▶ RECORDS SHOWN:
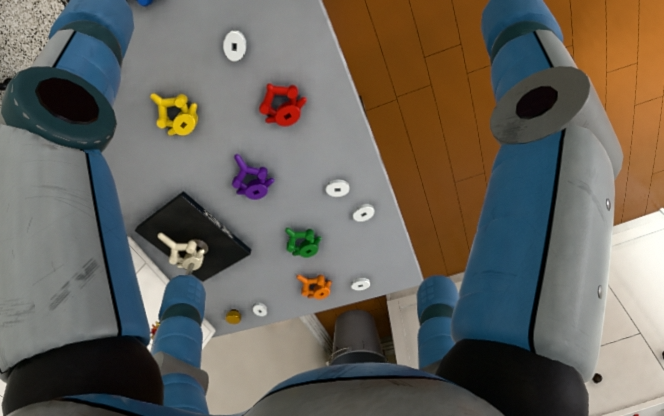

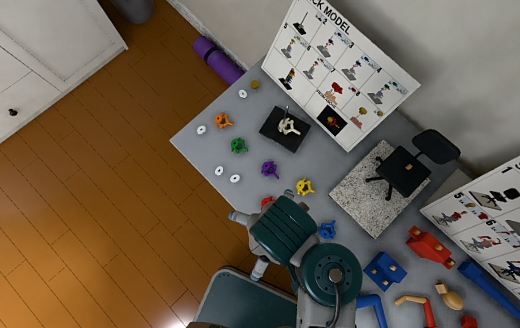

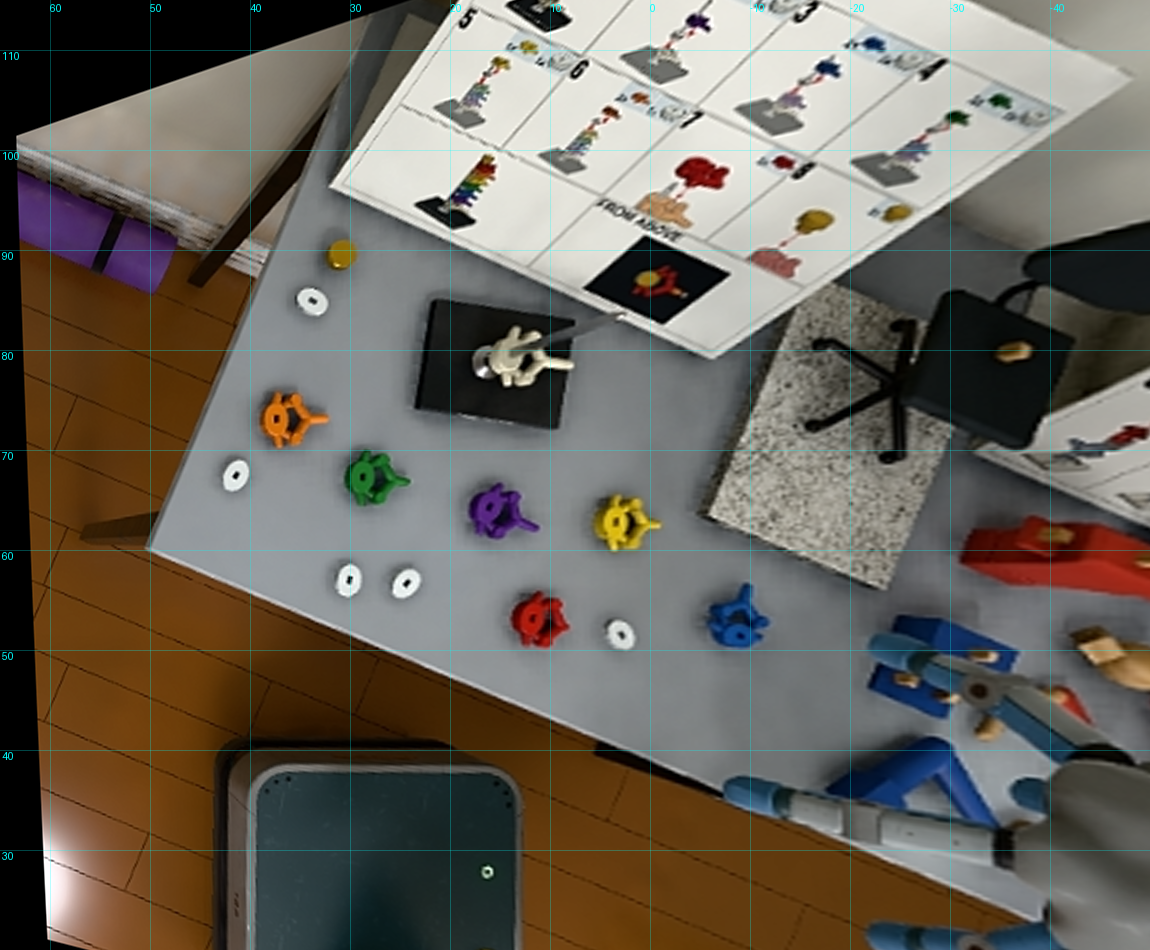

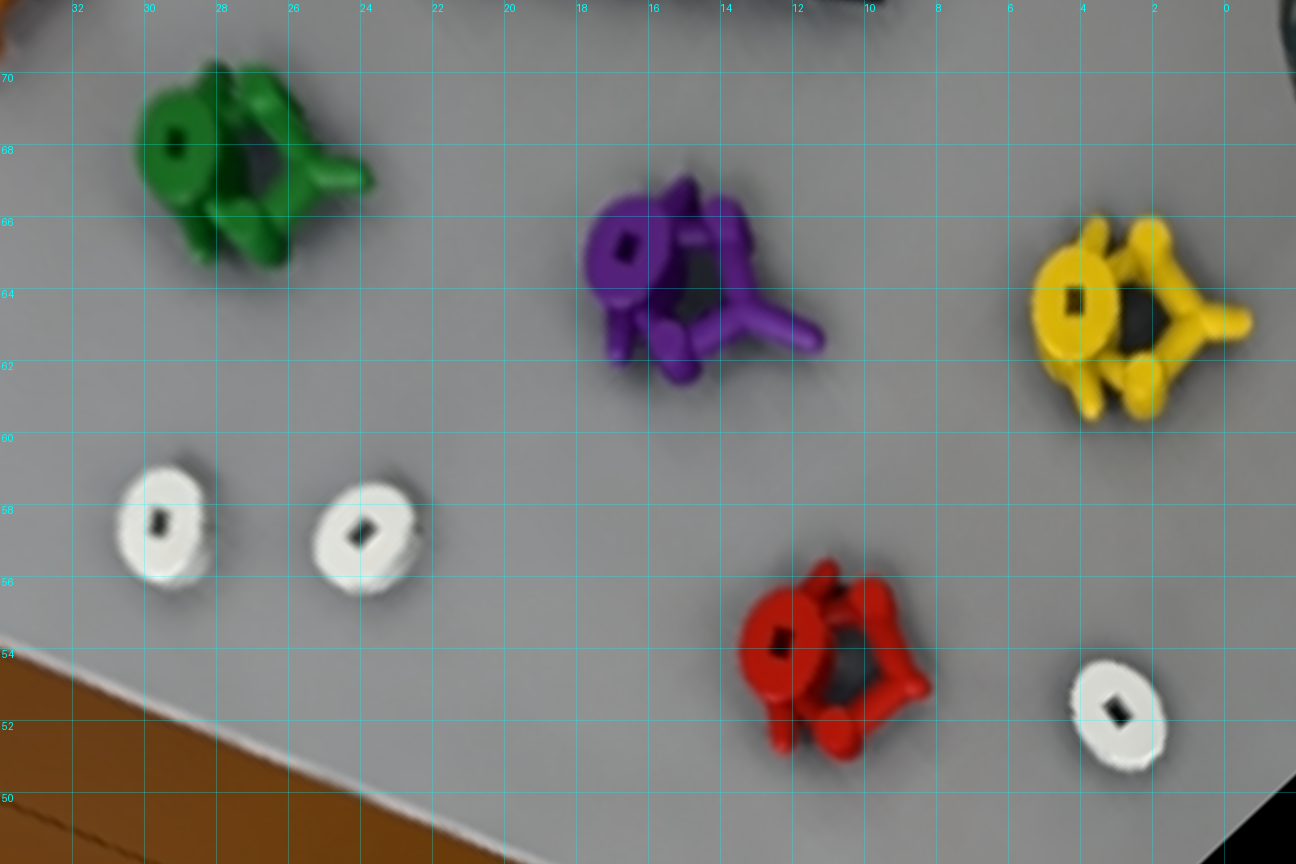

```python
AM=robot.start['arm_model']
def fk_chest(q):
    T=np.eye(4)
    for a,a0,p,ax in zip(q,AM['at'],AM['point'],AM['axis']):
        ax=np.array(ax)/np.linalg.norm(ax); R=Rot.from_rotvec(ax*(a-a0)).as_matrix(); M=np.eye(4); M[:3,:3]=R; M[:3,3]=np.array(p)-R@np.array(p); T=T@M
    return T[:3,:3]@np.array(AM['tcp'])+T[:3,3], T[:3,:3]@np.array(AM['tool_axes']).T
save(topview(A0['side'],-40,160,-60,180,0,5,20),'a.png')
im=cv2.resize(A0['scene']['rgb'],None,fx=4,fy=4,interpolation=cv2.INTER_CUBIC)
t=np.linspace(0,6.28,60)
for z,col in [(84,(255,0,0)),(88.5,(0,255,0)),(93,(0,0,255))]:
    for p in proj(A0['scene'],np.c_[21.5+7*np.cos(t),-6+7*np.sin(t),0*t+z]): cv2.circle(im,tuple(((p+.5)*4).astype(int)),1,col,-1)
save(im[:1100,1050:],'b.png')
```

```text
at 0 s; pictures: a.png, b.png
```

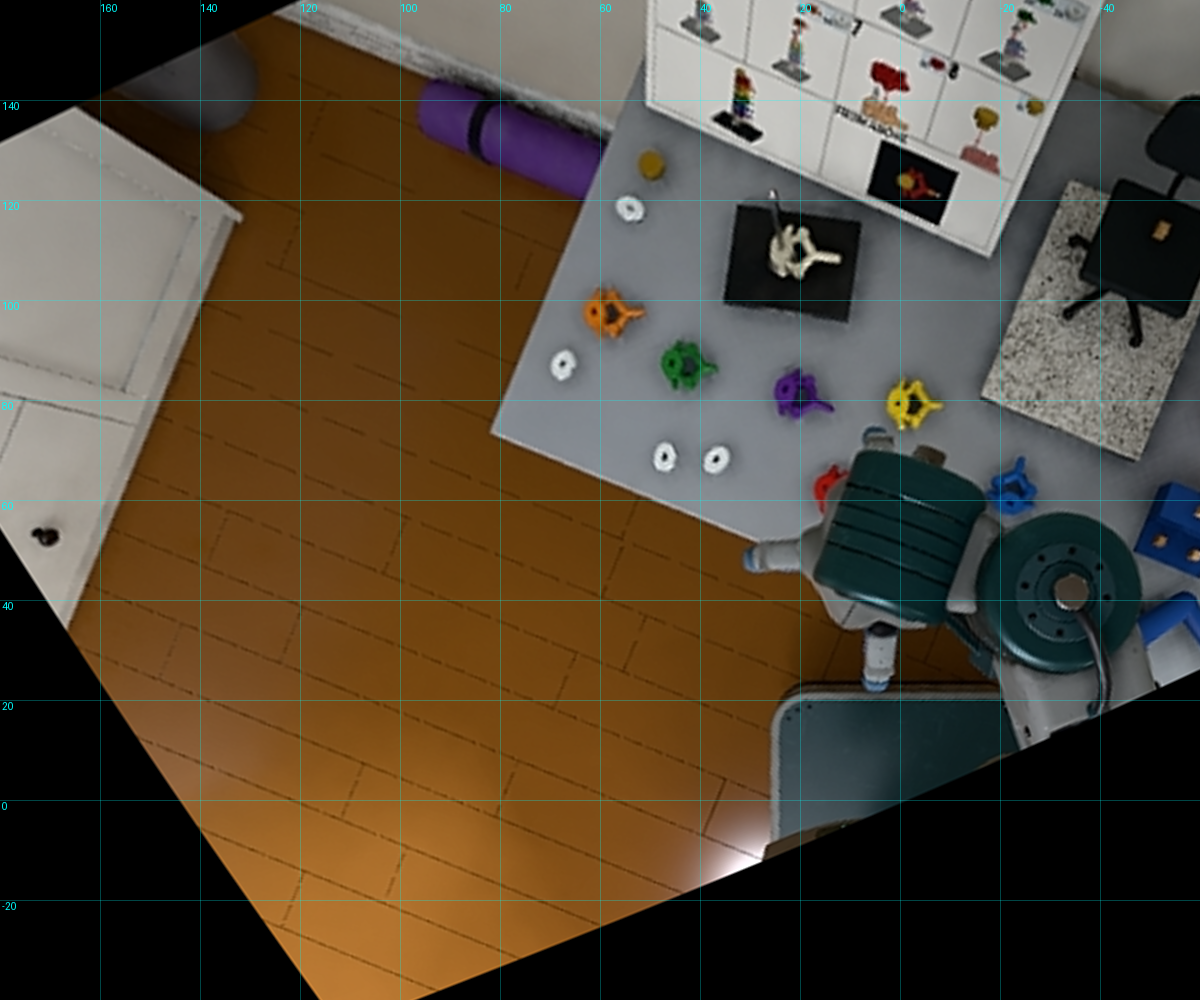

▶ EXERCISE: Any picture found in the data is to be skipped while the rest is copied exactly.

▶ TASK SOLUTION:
```python
AM=robot.start['arm_model']
def fk_chest(q):
    T=np.eye(4)
    for a,a0,p,ax in zip(q,AM['at'],AM['point'],AM['axis']):
        ax=np.array(ax)/np.linalg.norm(ax); R=Rot.from_rotvec(ax*(a-a0)).as_matrix(); M=np.eye(4); M[:3,:3]=R; M[:3,3]=np.array(p)-R@np.array(p); T=T@M
    return T[:3,:3]@np.array(AM['tcp'])+T[:3,3], T[:3,:3]@np.array(AM['tool_axes']).T
save(topview(A0['side'],-40,160,-60,180,0,5,20),'a.png')
im=cv2.resize(A0['scene']['rgb'],None,fx=4,fy=4,interpolation=cv2.INTER_CUBIC)
t=np.linspace(0,6.28,60)
for z,col in [(84,(255,0,0)),(88.5,(0,255,0)),(93,(0,0,255))]:
    for p in proj(A0['scene'],np.c_[21.5+7*np.cos(t),-6+7*np.sin(t),0*t+z]): cv2.circle(im,tuple(((p+.5)*4).astype(int)),1,col,-1)
save(im[:1100,1050:],'b.png')
```

```text
at 0 s; pictures: a.png, b.png
```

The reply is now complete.